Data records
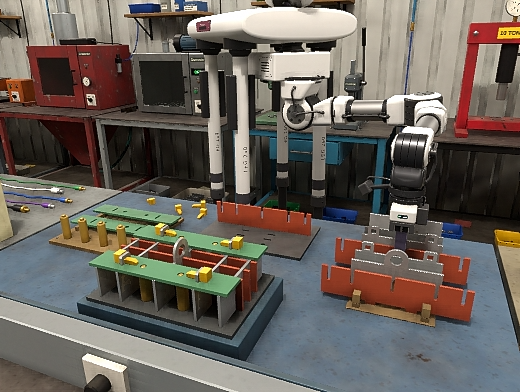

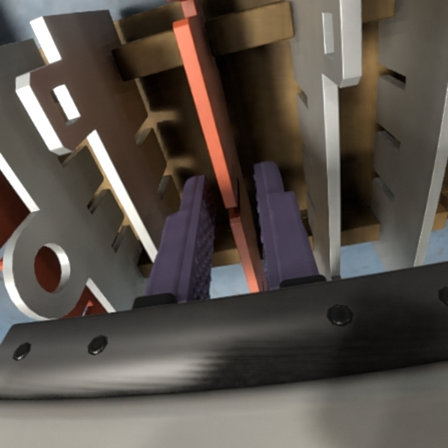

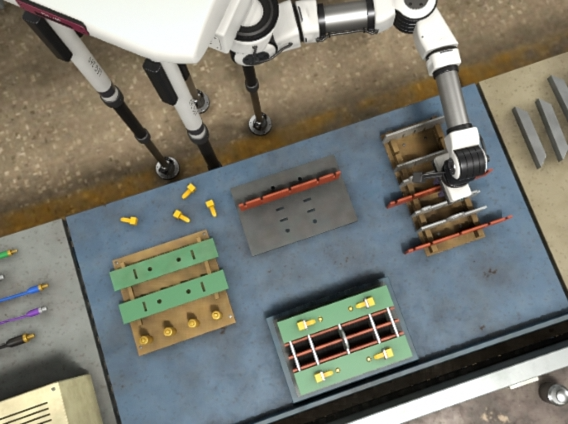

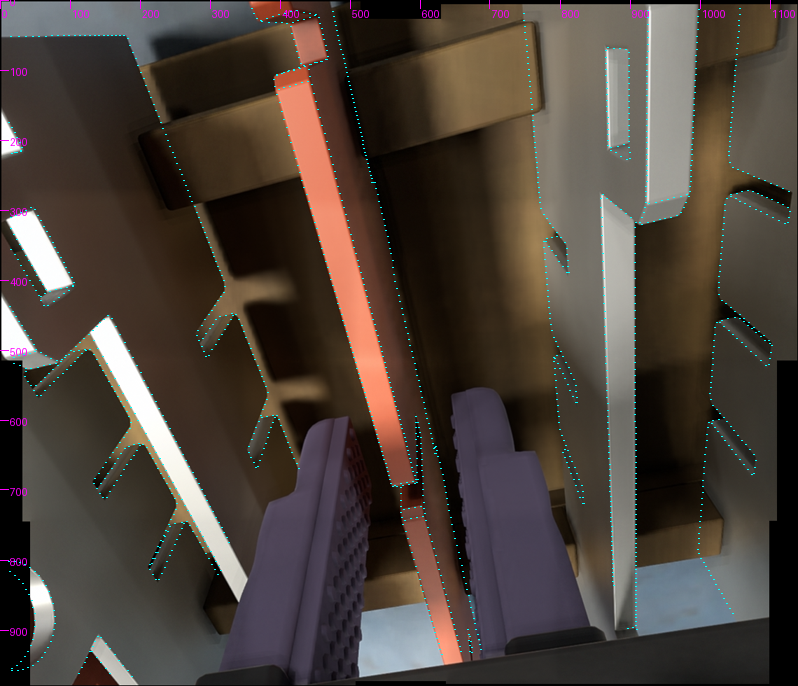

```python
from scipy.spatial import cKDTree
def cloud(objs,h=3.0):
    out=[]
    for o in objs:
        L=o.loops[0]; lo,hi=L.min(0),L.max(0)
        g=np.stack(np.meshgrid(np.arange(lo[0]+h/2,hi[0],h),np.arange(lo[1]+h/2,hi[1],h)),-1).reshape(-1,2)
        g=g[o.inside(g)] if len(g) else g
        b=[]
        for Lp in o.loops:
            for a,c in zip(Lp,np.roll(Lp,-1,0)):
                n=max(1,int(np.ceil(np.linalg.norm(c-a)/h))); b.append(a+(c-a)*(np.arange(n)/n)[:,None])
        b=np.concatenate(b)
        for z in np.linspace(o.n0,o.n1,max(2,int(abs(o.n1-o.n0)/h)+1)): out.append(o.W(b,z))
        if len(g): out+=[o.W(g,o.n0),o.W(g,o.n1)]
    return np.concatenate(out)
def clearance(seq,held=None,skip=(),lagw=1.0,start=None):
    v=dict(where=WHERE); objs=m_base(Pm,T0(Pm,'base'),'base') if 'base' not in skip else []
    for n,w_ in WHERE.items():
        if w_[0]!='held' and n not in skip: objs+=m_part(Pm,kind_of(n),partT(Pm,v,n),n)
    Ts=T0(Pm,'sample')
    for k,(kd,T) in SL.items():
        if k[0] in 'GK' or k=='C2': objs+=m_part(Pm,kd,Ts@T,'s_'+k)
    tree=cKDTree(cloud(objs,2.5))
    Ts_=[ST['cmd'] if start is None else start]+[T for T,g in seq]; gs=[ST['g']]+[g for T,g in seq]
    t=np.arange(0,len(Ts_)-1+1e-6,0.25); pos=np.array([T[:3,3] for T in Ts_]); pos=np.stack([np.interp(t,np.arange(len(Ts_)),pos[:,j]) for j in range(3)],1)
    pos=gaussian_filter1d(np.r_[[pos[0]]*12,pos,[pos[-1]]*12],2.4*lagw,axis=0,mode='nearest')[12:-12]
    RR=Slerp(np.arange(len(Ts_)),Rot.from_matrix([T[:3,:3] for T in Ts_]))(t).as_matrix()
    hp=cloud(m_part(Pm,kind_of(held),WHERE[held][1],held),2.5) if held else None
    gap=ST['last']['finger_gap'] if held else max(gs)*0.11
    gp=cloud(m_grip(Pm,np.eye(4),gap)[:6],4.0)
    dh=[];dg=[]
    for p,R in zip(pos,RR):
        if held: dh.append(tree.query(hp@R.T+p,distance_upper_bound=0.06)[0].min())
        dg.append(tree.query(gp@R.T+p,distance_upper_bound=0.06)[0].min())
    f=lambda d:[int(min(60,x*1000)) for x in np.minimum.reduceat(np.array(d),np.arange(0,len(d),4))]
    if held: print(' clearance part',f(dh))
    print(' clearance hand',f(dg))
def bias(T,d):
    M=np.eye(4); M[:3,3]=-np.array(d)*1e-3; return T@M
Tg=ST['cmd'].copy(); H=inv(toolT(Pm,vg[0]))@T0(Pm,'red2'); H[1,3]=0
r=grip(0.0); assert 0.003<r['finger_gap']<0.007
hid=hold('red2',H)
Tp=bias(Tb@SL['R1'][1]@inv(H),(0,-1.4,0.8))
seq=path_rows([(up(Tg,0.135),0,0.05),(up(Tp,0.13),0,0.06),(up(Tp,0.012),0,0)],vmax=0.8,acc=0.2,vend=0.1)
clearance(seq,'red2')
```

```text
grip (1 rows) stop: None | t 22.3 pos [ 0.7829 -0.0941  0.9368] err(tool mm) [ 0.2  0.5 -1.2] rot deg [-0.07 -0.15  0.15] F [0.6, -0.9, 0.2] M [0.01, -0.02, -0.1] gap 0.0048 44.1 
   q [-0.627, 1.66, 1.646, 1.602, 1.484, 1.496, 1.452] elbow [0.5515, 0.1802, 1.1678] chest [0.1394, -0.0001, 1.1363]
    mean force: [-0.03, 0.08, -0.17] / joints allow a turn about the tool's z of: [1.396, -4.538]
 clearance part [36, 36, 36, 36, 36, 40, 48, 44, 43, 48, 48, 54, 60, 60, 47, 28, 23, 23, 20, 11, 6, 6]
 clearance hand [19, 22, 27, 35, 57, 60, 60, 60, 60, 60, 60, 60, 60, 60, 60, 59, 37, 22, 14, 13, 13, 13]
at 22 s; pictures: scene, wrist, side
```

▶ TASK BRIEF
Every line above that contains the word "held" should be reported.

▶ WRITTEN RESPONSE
def clearance(seq,held=None,skip=(),lagw=1.0,start=None):
        if w_[0]!='held' and n not in skip: objs+=m_part(Pm,kind_of(n),partT(Pm,v,n),n)
    hp=cloud(m_part(Pm,kind_of(held),WHERE[held][1],held),2.5) if held else None
    gap=ST['last']['finger_gap'] if held else max(gs)*0.11
        if held: dh.append(tree.query(hp@R.T+p,distance_upper_bound=0.06)[0].min())
    if held: print(' clearance part',f(dh))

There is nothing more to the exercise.